In this case the defendants, now appellees, did not come into court seeking relief. They were brought in. *Page 812 They did not seek to change the status. Where both parties have been guilty of inequitable conduct in relation to a transaction, the court will leave them in the position in which they have placed themselves and will grant relief to neither by refusing all affirmative aid. "The only equitable remedies which they can obtain are purely defensive." Pomeroy, Section 401.

The argument advanced by the appellants is refuted by the uniform application of the rule of laches. If sustained it would destroy or make that rule ineffective in many cases, for it is universally recognized that laches may bar rescission of a transaction entered into by reason of the fraud of the defendant. We do have a case in which one of these appellees, as a plaintiff, invoked the maxim "Equity aids the vigilant" against a defendant who claimed its agent had fraudulently obtained a quit-claim deed from him. We denied the plaintiff's right to rely upon the principle under the qualification that one seeking to take advantage of it must be free from fault, as it was shown that the plaintiff had lulled its adversary, the defendant, into repose and thereby obstructed and prevented vigilance on his part. Kentland Coal Coke Company v. Elswick,167 Ky. 593, 181 S.W. 181. In that case there was a counter-balance of cause and effect. The application is different here. The original wrong of the defendant can not serve to excuse inaction or lathes of the plaintiff.
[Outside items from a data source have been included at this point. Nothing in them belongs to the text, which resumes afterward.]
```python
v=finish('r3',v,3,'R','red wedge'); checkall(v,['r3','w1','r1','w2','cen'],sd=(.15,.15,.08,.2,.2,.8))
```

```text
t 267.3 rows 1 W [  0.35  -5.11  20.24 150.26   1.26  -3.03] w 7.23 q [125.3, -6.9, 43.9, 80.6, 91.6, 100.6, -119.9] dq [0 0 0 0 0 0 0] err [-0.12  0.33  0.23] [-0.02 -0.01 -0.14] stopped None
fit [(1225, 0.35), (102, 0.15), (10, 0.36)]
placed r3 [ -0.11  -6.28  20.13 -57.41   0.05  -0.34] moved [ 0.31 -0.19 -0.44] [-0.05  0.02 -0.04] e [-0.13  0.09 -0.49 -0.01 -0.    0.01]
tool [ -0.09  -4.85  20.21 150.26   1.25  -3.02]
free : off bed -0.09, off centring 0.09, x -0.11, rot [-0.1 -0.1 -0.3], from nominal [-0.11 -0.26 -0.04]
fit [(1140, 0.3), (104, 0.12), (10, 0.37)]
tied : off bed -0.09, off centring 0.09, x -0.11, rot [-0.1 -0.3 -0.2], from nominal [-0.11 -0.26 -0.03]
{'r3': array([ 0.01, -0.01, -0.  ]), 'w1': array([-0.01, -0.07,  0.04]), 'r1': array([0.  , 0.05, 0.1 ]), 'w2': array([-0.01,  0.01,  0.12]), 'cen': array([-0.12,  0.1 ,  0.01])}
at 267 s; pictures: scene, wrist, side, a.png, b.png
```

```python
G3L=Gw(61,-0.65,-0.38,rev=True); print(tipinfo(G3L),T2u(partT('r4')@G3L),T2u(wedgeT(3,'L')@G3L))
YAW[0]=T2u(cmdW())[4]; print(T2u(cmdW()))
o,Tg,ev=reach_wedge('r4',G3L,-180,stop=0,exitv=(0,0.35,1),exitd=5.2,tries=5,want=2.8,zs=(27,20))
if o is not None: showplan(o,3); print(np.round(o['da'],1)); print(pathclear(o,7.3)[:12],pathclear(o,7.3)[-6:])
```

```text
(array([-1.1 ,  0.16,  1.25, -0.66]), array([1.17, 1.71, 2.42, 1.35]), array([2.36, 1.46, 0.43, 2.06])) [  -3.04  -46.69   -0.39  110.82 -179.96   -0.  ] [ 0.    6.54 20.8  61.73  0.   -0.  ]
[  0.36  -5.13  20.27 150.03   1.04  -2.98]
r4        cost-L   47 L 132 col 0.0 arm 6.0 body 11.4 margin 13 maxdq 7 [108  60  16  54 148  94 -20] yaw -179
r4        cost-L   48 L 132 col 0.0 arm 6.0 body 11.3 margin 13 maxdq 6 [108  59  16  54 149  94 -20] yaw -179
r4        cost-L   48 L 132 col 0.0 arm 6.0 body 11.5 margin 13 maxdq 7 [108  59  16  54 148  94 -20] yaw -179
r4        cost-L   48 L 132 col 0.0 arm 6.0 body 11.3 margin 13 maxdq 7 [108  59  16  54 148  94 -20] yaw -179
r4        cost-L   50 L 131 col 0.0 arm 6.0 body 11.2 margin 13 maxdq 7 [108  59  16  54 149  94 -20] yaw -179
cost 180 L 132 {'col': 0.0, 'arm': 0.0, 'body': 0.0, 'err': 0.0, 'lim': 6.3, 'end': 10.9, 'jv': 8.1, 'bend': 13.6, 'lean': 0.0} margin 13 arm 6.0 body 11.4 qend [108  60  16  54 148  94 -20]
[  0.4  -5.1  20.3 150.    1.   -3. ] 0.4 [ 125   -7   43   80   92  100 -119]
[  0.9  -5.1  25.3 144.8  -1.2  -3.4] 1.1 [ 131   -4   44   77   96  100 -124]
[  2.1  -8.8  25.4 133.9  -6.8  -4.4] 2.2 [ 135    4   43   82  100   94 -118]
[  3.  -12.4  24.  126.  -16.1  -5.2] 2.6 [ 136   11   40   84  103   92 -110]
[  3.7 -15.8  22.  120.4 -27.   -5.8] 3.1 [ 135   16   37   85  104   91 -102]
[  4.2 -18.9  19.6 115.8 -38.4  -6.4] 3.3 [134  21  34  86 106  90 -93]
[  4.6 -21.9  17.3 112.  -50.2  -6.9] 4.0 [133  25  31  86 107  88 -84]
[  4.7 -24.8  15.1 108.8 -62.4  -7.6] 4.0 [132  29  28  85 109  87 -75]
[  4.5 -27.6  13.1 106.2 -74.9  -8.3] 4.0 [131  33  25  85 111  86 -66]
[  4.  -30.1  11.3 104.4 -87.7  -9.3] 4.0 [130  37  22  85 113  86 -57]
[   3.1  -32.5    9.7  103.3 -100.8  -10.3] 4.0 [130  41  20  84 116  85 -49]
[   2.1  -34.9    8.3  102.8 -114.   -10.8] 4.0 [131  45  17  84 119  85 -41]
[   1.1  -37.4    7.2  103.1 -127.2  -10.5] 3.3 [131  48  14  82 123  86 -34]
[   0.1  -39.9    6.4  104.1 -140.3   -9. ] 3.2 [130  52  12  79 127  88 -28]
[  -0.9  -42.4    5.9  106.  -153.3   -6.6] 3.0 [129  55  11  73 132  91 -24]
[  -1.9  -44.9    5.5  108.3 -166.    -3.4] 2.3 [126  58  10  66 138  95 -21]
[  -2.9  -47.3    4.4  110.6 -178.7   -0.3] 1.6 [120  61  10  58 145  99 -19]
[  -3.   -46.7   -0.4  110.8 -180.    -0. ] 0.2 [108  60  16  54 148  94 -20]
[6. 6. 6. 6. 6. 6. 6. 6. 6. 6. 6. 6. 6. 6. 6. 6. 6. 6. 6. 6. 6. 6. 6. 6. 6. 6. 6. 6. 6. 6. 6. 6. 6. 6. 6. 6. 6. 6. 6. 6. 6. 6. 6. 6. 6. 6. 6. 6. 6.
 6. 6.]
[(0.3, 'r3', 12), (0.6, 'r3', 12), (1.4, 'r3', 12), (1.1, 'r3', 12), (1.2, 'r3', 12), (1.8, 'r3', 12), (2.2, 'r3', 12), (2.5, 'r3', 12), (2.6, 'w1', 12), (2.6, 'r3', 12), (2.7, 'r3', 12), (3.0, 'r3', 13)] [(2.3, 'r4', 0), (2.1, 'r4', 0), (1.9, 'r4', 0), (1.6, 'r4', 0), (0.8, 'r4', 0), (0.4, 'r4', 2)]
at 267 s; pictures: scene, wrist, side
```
It is illogical to say that the gravamen of the suit, although an unclean and wrongful act, deprives the court of the power to withhold relief to the other party because of the inequitable delay of the one who invokes the exercise of the power. "He that hath committed iniquity shall not have equity" is another form of the maxim here invoked by the appellants. One who is guilty of laches "hath committed iniquity" himself and will not be heard in his petition for affirmative relief where his "iniquity" was not caused by the other party. Wherefore, this point is not sustainable and the appellees are not deprived of the right to insist upon the appellants' lathes as a bar to rescission.

The counterclaim, the denial of which produces the cross appeal, was for $7,304.55 for damages to the property of the Kentland Coal Coke Company resulting from the negligent and improper manner in which the *Page 813 former lessee, the dissolved Barrowman Coal Corporation, had operated the mine. It is charged that by reason thereof large quantities of coal were lost. It is further charged that that company left the mine in such condition upon cessation of operation that the mine was further injured. The evidence on these issues is conflicting and we are not persuaded that the chancellor erred in denying damages.

Wherefore, the judgment is affirmed on both original and cross appeal.